Lange diskutiert wurde über die Windkraftplanung des Landes. Dabei wiederholte Bürgermeister Udo Steinacker seine Aussagen von der Einwohnerversammlung, wonach die Gemeinde nur wenig Spielraum für eine Einflussnahme habe.


Mit Bannern Stellung beziehen gegen Windkraftplanung des Landes


Neue Argumente gab es nicht. Steinacker schlug vor, dass die Gemeinde an den Ortseingängen und auf gemeindlichen Plätzen Banner installieren könne. Darauf solle mit sachlichen Argumenten der Widerspruch der Gemeinde gegen die Pläne der Landesregierung zum Windkraftausbau zum Ausdruck gebracht werden, sagte Steinacker. Der Vorschlag wurde begrüßt.

Einstimmig beschlossen wurde die Jahresrechnung für 2016. Bereits im Haupt- und Finanzausschuss war intensiv über die umfangreichen Investitionen der Gemeinde im Vorjahr beraten und diskutiert worden (wir berichteten). So hatte die Gemeinde alleine für den Tourismus rund 100 000 Euro aufgewendet. Investiert wurde außerdem in den Startschuss für den Ausbau des Breitbandnetzes, die Vorplanung zur Sanierung der Straße Karlsminde, den Erwerb der Kindertageseinrichtung und den Erwerb von Anteilen an der Schleswig-Holstein Netz AG (Darlehen rund 1,2 Millionen Euro). Der allgemeinen Rücklage werden 42 000 Euro entnommen, sie sinkt auf 562 000 Euro Ende 2016. Geplant war noch eine Entnahme von rund 140  000 Euro.

Beschlüsse:

> Der Bürgermeister wurde beauftragt für die Gemeinde Wohncontainer, die das Land derzeit aus aufzulösenden Flüchtlingslagern abgeben möchte, zu beantragen. Vorbehaltlich der baurechtlichen Prüfung hätte die Gemeinde gerne drei WC-Container, drei Duschcontainer und zwei Wohncontainer, die auf dem FlaRak-Gelände aufgestellt werden könnten.

>Ebenfalls neu auf die Tagesordnung kam die Verpflichtung von Boris Barg als stellvertretender Wehrführer der Freiwilligen Feuerwehr. Waabs. Er war bei der Hauptversammlung in seinem Amt wiedergewählt worden.

>Mit Mehrheit von 10:3 Stimmen wurde ein Zuschussantrag der Kappelner Tafel abgelehnt.

>Ohne lange Diskussion wurde eine neue Satzung für das Sondervermögen der Gemeinde für die Kameradschaftspflege der Freiwilligen Feuerwehr beschlossen.

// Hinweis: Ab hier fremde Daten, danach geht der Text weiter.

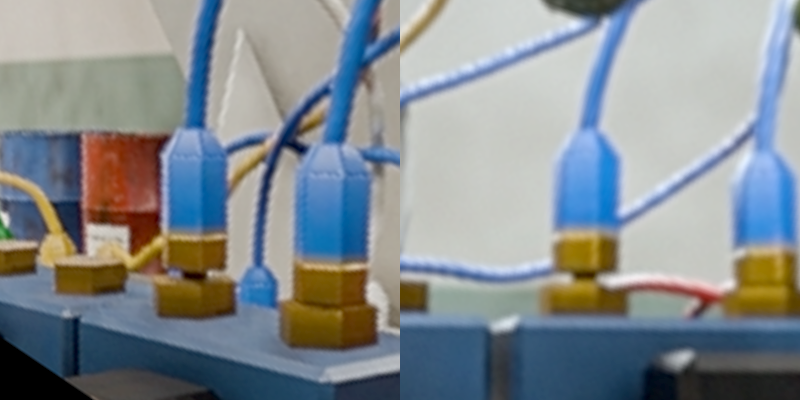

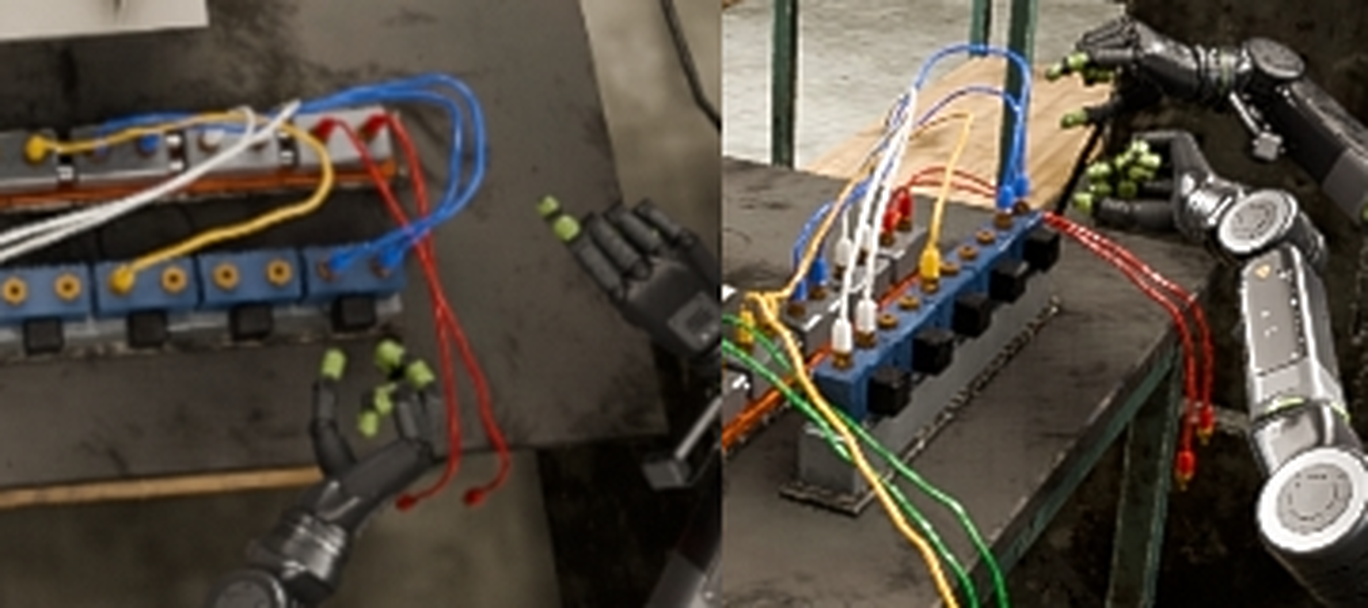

> Beschlossen wurde der Ausbau der Straße Karlsminde. Es wird mit Gesamtkosten von rund 412  000 Euro gerechnet, denen bereits ein Zuwendungsbescheid des Landes über 218  000 Euro gegenübersteht. Die Sanierung soll unter Vollsperrung vom 7. Mai abends bis zum 18. Mai erfolgen. An dem Wochenende dazwischen soll die Vollsperrung aufgehoben werden.

>Ohne Diskussion wurde die Sanierung der Abwasserpumpenanlage am Campingplatz Ludwigsburg beschlossen. Nachdem bereits die Pumpenanlagen in Langholz (2011) und in Karlsminde (2013) modernisiert wurden, steht nun das alte pneumatisch betriebene Pumpenwerk in Ludwigsburg an. Es wird mit Kosten von rund 125  000 Euro gerechnet. Die Arbeiten sollen nach der Saison im Oktober/November umgesetzt werden.